This excerpt taken from the GD 10-K filed Feb 23, 2007.
5.01 Construction. In the construction of the Plan the masculine shall include the feminine and the singular shall include the plural in all cases where such meanings would be appropriate. This Plan shall be construed, governed, regulated, and administered according to the laws of the State of Virginia.
5.02 Employment. The Plan is not an employment contract. Participation in the Plan shall not give any Employee the right to be retained in the employ of the Corporation or its Subsidiaries, or upon dismissal or upon his voluntary termination of employment, to have any right, legal or equitable, under the Plan or any portion thereof, except as expressly granted by the Plan.
5.03 Non-alienability of Benefits. No benefit under the Plan shall be subject in any manner to anticipation, alienation, sale, transfer, assignment, pledge, encumbrance, or charge; and any attempt to anticipate, alienate, sell, transfer, assign, pledge, encumber, or charge the same shall be void; and no such benefit shall in any manner be liable for or subject to the debts, liabilities, engagements, or torts of the person entitled to such benefit, except as specifically provided in the Plan or pursuant to a Qualified Domestic Relations Order as described in Code Section 414(p).
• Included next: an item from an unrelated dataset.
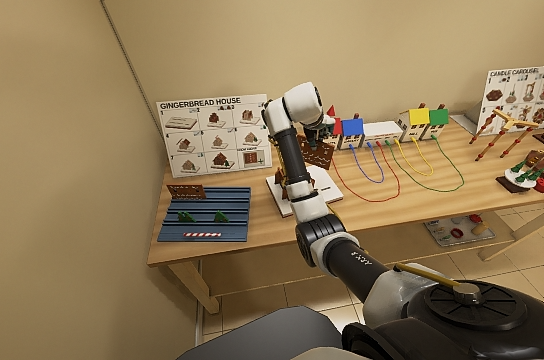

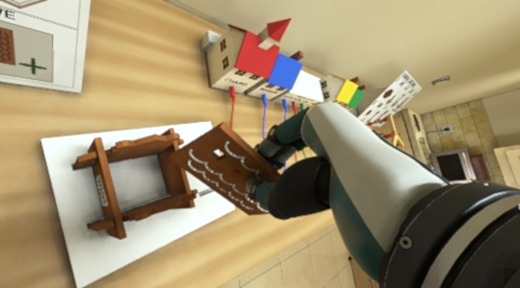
5.04 Facility of Payment. If any recipient of benefits is, in the judgment of the Corporation, legally incapable of personally receiving and giving a valid receipt for any payment due him under the Plan, the Corporation may, unless and until claims shall have been made by a duly appointed guardian or committee of such person, make such payment or any part thereof to such persons spouse, children, or other legal entity deemed by the Corporation to have incurred expenses or assumed responsibility for the expenses of such person. Any payment so made shall be a complete discharge of any liability under the Plan for such payment.
5.05 Discretionary Payment of Benefits. In any instance in which the Corporation in its sole and uncontrolled discretion believes such action to be in the best interest of the party entitled to receive any payment provided by this Plan, or to be in the best interests of the Corporation, amounts payable in installments pursuant to the provisions of this Plan may be paid in a single lump sum, the amount of which shall be of Actuarial Equivalent Value to the benefits for which the lump sum is to be substituted. It is intended by this Section 5.05 to vest the Corporation with full discretion to administer this Plan and to determine when and under what circumstances deviations which accelerate payments are necessary, desirable, or appropriate; and the Corporation shall have full power to authorize such deviations as regards each payee separately.
5.06 Obligation to Pay Amounts Hereunder.
5.07 Administration. To the extent consistent with the purposes and provisions of this Plan and as may be deemed necessary or advisable in the best judgment of the Corporation, the Plan shall be operated under the Administrative and General Provisions of the Defined Benefit Plans.
The Corporation shall make all determinations as to the right of any person to a benefit. Any denial by the Corporation of a claim for benefits under the Plan by a Participant shall be stated in writing by the Corporation and delivered or mailed to such individual. Such notice shall set forth the specific reasons for the denial, the specific reference to the provisions of the Plan on which the denial is based, a description of any additional material or information necessary to perfect the claim, an explanation of why such material or information is necessary, and the right to appeal a denial of the claim, for a full and fair review provided that a written request is made therefore within seventy-five (75) days after receipt of written notice of the denial of the claim, all in readily understandable language. Pertinent documents may be reviewed and issues and comments submitted in writing to the Corporation. If an appeal shall be made, the final decision shall be made within a period of sixty (60) days following receipt of the appeal, unless special circumstances require an extension of time for processing, in which case the decision shall be rendered as soon as possible, but not later than one hundred twenty (120) days after receipt of such appeal.
Unless otherwise provided by the Corporation, the Corporations Employee Benefit Appeals Committee shall rule in place of the Corporation and the Committees ruling shall be the final decision of the Corporation. Benefits shall be paid under the Plan only if the Corporation or Corporations Employee Benefit Appeals Committee in its sole discretion, determines that a Participant is entitled to them. There shall be no duplication of benefits between this Plan and its Appendices and any other plan or agreement with the Corporation or its Subsidiaries for the same period of service unless otherwise specifically stated in the Plan, Appendices or such other plan or agreement.